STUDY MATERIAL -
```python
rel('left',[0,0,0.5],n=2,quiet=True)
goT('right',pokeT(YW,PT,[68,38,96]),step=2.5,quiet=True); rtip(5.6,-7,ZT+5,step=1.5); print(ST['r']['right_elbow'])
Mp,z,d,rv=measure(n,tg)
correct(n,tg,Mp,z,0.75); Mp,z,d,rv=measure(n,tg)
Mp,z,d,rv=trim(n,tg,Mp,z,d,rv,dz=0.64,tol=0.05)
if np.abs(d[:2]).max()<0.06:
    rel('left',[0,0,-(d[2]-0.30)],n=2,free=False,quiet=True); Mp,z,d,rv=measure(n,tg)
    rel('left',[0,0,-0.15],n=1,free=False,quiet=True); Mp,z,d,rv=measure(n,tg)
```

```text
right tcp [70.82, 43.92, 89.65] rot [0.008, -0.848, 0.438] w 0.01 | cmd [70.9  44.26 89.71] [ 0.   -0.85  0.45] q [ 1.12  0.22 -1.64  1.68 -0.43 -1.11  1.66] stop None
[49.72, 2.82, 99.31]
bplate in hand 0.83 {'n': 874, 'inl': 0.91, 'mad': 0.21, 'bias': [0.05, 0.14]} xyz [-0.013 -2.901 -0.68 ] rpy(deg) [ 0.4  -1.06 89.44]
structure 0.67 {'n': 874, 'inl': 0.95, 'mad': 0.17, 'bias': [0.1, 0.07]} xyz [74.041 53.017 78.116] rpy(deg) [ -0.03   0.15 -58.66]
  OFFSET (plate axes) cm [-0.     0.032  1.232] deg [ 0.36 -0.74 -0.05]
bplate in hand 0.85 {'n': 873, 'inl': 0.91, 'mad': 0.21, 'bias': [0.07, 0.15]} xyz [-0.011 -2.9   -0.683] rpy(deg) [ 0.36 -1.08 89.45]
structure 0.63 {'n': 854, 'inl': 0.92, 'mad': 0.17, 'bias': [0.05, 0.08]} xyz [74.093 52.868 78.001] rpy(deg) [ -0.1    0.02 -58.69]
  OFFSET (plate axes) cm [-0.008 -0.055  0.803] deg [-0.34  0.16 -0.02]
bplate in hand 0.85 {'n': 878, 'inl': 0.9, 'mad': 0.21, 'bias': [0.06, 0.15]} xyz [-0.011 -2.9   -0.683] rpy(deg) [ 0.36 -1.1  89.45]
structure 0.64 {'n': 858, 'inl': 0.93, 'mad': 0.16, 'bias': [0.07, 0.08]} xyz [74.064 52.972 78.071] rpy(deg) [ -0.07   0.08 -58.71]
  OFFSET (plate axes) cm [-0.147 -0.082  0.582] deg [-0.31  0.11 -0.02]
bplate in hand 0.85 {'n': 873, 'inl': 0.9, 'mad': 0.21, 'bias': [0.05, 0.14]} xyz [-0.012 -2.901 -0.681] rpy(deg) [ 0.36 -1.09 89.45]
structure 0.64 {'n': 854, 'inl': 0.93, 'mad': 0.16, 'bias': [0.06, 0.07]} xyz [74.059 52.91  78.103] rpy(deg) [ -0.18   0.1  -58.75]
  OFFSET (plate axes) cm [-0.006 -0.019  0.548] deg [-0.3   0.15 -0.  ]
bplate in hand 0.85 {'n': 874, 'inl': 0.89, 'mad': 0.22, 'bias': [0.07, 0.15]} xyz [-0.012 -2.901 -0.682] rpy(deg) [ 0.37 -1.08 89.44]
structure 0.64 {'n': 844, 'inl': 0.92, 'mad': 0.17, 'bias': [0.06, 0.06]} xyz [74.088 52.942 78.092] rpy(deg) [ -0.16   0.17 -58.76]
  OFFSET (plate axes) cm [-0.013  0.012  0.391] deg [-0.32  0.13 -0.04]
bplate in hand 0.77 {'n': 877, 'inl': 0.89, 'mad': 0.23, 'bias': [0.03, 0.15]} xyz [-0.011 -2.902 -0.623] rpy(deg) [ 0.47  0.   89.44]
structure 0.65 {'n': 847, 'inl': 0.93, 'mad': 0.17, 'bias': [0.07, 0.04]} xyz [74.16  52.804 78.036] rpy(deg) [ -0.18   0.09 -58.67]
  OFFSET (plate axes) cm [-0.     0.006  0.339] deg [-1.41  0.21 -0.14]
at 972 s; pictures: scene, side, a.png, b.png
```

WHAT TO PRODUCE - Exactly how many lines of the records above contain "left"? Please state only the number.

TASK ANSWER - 3